11 Responses to Days from his ninetieth birthday my grandfather has to start all over again

  1. PiedType says:

    My MIL was burned out of her home and never really got over it. It sort of precipitated her decline. I hope your grandfather can find a way to cope with his loss; I know it must be devastating for him.

  2. Melanie says:

    Wishing your grandfather a wonderful birthday and hoping that he starts to adjust and find his get up and go. Have fun today!

  3. Wow! U are luck, man! I lost them early in my life. I miss him very much.. Nyway, HAAAAPPY BIRRRTHDAY TOOO GRAMPAAAA!! 🙂

    • Gabriel... says:

      Hi Somesh… my grandfather’s parents both passed away before they were 50-years old, which wasn’t that unusual. What’s remarkable is his youngest brother is now in his mid-80’s, his oldest sister died a few months ago at the age of 92, his older sister died in her 80’s, his oldest brother died ‘young’ — he was in his late-70’s. At 92 my great-aunt was / remains the oldest member of my family, ever. I’m hoping my grandfather has a shot at breaking the record.

      I hope the moments you had with your grandparents were good ones. Thanks for the best wishes.

      • WOW again.. 8-o In a way they are living two lifetimes, isn’t it? 🙂
        and yeah, they were some good moments, but I cant only remember their faces now, the moments are lost in my memory. It has been 10 years at least..

  4. Jeannee says:

    Thank you for sharing this insightful look into your family! It really brings me pause about my own situation, being alone and not wanting to be, and the value of community. I’ll keep him in my good thoughts!

  5. I hope that he can get a better space for his health. Too long in close and constant proximity to the toxicity that seems to be Granny won’t help things – but you know that 😉

    Its a rollercoaster. Hold tight.

  6. Gabriel... says:

    Thanks to everyone for commenting… the party went well, my grandfather was able to be there… which by no means was a certainty. He had to use a wheelchair to get around, which meant I was his engine for the evening. There were two cakes, a golf one and a dam, it was a replica of the first dam he worked on — the McConnell Dam, on the Ottawa River, back in 1950.

    One of his strongest memories from the McConnell Dam was of a man, an explosives worker, who had spent most of WW2 in the army, fighting in Europe. When everyone was at lunch the man sat on a box of dynamite and blew himself up. There was something about the mans wife leaving, or dying…

    The other story he told was the dam actually failed when it first went into operation. There was a major leak / breach that allowed a jet of water to pass through the dam, leaving a gash in the river bed forty feet deep. He illustrated the problem using the cake. He’s working at about 20% of his peak speed, but he can still use a slide rule.

    He also worked on the infamous Victoria Dam in Sri Lanka, which was slightly controversial. On the plus side, he did get to meet Duran Duran while they were filming their “Hungry Like A Wolf” video.

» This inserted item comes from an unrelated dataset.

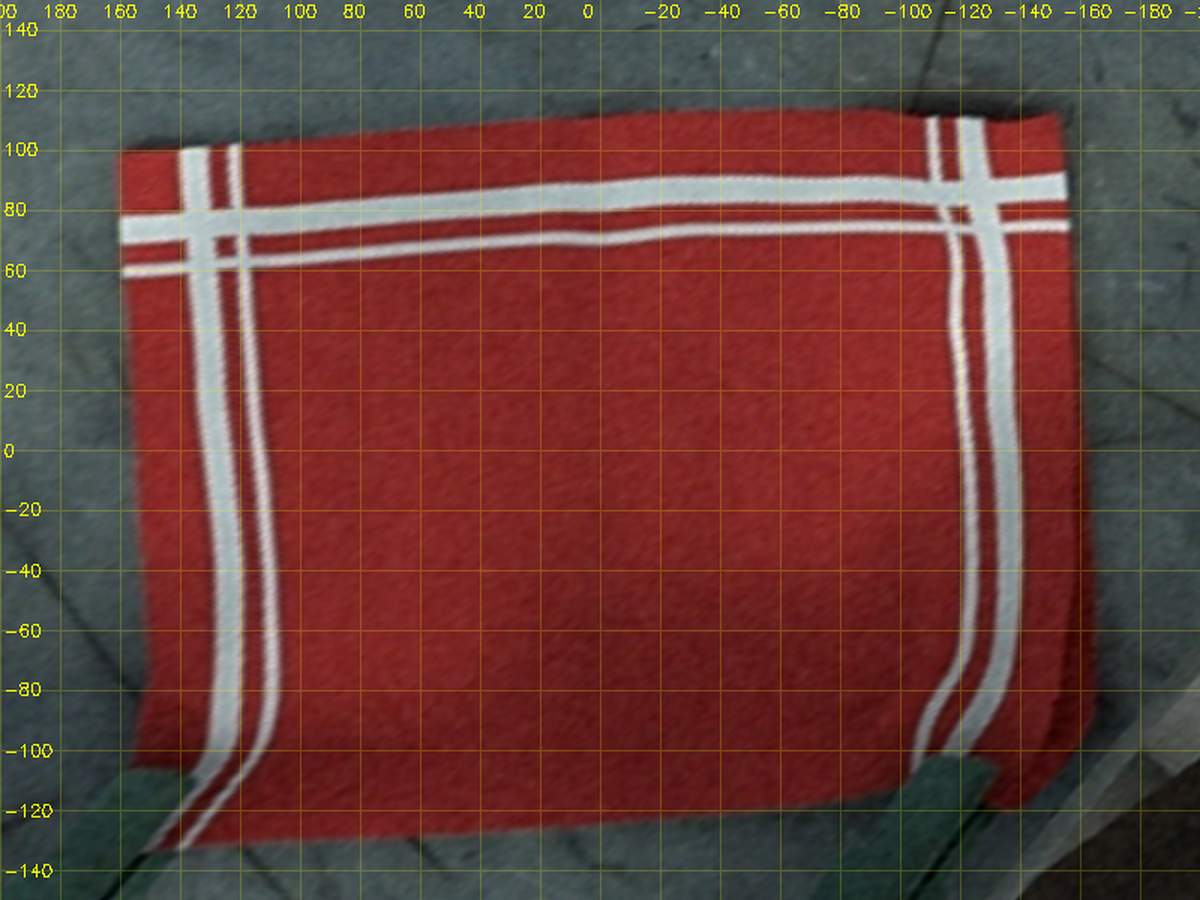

    But my favourite ‘grandfather-dam building’ anecdote was when he was a consultant in Peru. A few weeks after he got back my mom had a mini-dinner party that included a Canadian poet named Gary Geddes. Gary had just returned from Peru where he had joined in the student / worker / peasant demonstrations.

    So Gary told us a couple of stories of his adventures.

    It turned out my grandfather was there, at exactly the same time, to consult on the mega-project that the Peruvians were protesting. While Gary was running wild in the streets (more likely hitting on the local women) my grandfather was a dinner guest of the President.

    So my grandfather told us all about the need for cheap electricity in an emerging nation.

    Anyway. When we got him home last night he was pretty much asleep once he got his shoes off.

  7. bpweenie says:

    you and your grandfather are both remarkably strong people
    katrina wiped out alot of what my friends and family had taken years to build – a hard lesson

  8. kolembo says:

    I came on here expecting just another post…and instead found this.

    What a lovingly written piece.

    I’m so sorry for your Grandparents…and can’t help hoping that you are seeing what inevitably, lies ahead.

    You’re also so honest!

    Anyway, good day to you and thank you for this today. Very real.